It's an aside but yes, there is computer language. Humans created the computer and the computer language. You don't have the computer to speak the language or the language itself without many prerequisites.

It's a specious move to say that "because things might have been some other way, how they actually are doesn't matter." It's very Rawlsian. It's true that theoretically there's no necessity, but not actually.

But aside from that, this whole argument about whether language is as important (or necessary...?) as concrete, or other material objects (a finicky definition, as language is material, whether spoken or written) is a red herring, and I always feel a bit silly when I engage in the debate. Even if life can go on existing without language, making the leap to life being more important than language is simply a non sequitur. Bear in mind, I'm not even trying to say that language is more important than life, or concrete, or anything else. In fact, my argument is that it's preposterous to make such arguments since you need language in order to conceptualize things like "life," "language," and "concrete." It makes no sense to think of importance outside of linguistic (or at the very least, higher-level representational) cognition. So from there we move from importance to chronology: "well, life existed prior to language, so without life there's no language." To that, I repeat myself:

a) It's not necessarily true that without life there's no language.

b) Without language (or some other, comparable expressive/cognitive mode) we couldn't even begin to comprehend what it would mean for life to come first, or exist without language.

It's also not necessarily true that there's no flying spaghetti monster. As far as Point B, I just don't see why you find this to be such an amazing argument. It's like arguing the territory only matters because we have a map. That's quite the perversion of "the map is not the territory."
 
Edit: When I said disembodied behaviors I didn't mean non-material. I was referring to more base substrates than the full human body, animals, etc.

But behavior doesn't end at genes, cells, etc. It extends to more complex behaviors like speech, reading, social etiquette, etc.

It's an aside but yes, there is computer language. Humans created the computer and the computer language. You don't have the computer to speak the language or the language itself without many prerequisites.

It's a specious move to say that "because things might have been some other way, how they actually are doesn't matter." It's very Rawlsian. It's true that theoretically there's no necessity, but not actually.
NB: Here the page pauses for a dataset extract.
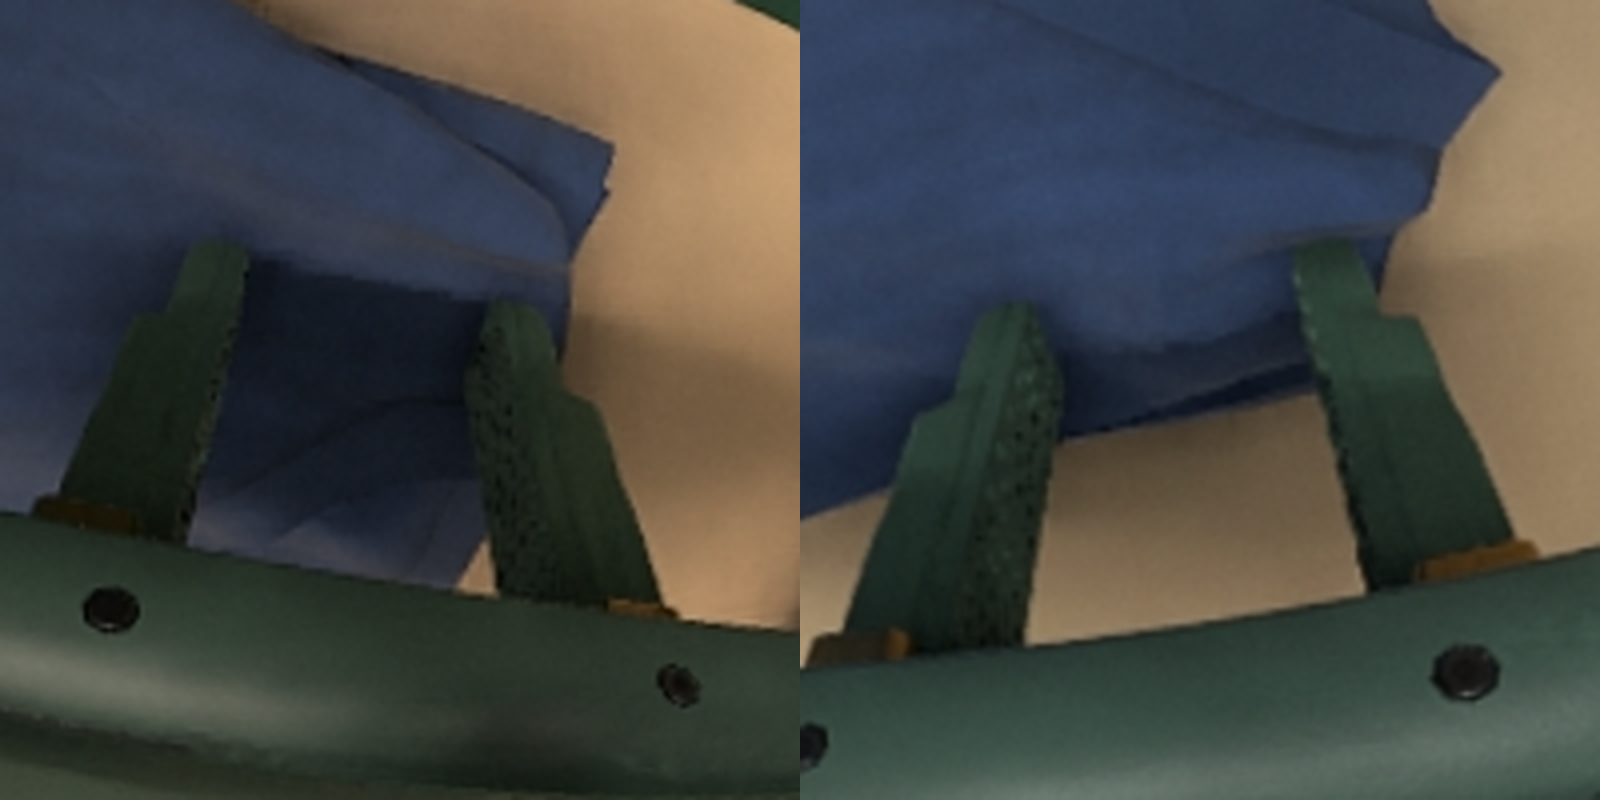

I didn't say that because things could be different, how they are doesn't matter. In fact, I'm saying that how things are does matter. Language matters, social organization matters, communication matters--all as much as the ground we walk on. Just because our experience is contingent on a series of past events (also entirely contingent) doesn't mean our experiences don't matter. It does mean, however, that our judgments about our experiences are also contingent, and dependent upon our perceptions as much as they are dependent on material conditions (a porous distinction in the first place).
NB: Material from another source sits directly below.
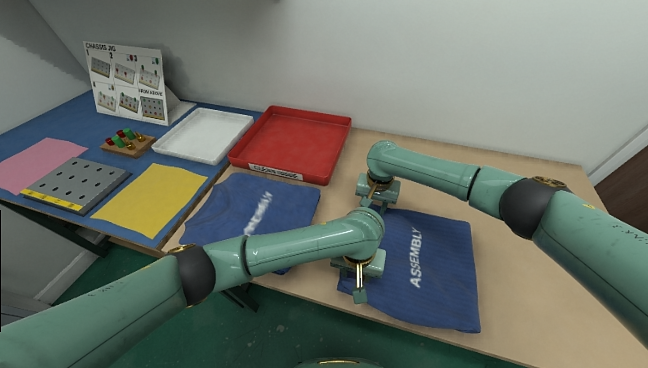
Whenever we have this conversation, you tend to extend my emphasis on perspectivism to a radical extreme: i.e. that nothing matters except what we perceive. That's not what I'm saying. I am saying that our perceptions exist as part of the material world, and are therefore as important as any other aspect of reality (however we define it).
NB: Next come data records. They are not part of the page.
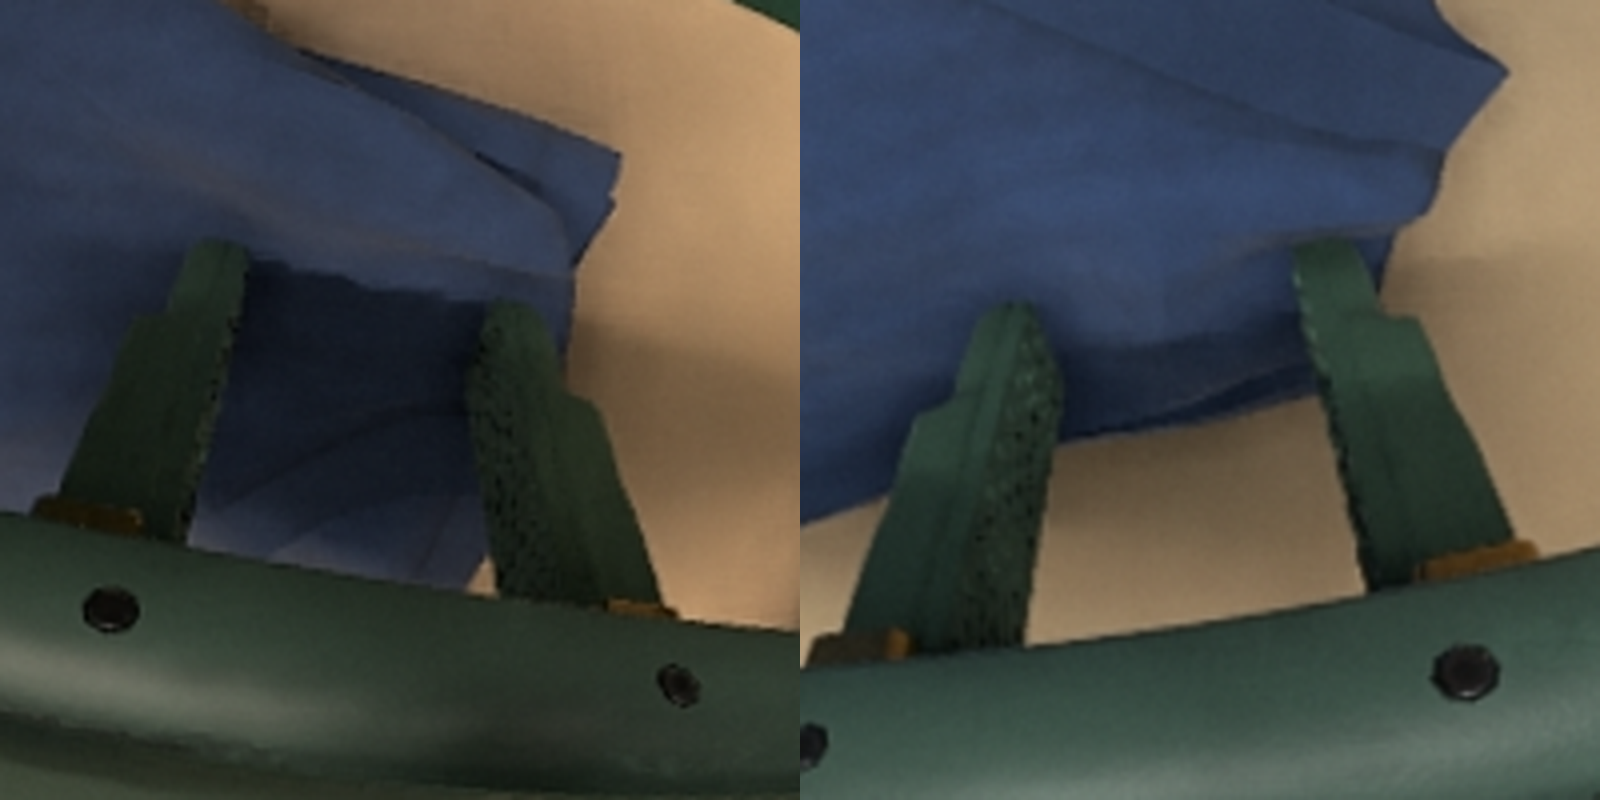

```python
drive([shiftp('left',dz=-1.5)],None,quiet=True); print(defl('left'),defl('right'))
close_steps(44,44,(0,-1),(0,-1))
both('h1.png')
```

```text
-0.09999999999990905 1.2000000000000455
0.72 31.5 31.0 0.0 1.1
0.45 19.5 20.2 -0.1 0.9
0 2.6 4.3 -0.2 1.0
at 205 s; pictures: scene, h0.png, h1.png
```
Finally, it's not true that actually there's no necessity, as it's been defined scientifically and philosophically. Or rather, I should say that it's only possible necessity exists, and it's certainly not proven to exist; empirically speaking, it's impossible to observe,measure, or quantify. The statement "theoretically there's no necessity, but not actually" is, actually, a specious claim, as it's impossible for you to prove it. The very fact that things happened a certain way doesn't prove necessity; all it proves is that things could have happened one particular way (i.e. the way they did).

Scientific evidence supports contingency more than it supports necessity, given the variability of repeatable experiments. Of course, there's no perfectly repeatable experiment (that I'm aware of); but all signs point to the idea that if you could perfectly replicate past conditions, there's still no reason to assume things would turn out the same. That might be theoretical, but it concerns the actual. Your observation that things did happen a particular way is a value-less observation. You're attributing value to it based on the preconceptions you already hold.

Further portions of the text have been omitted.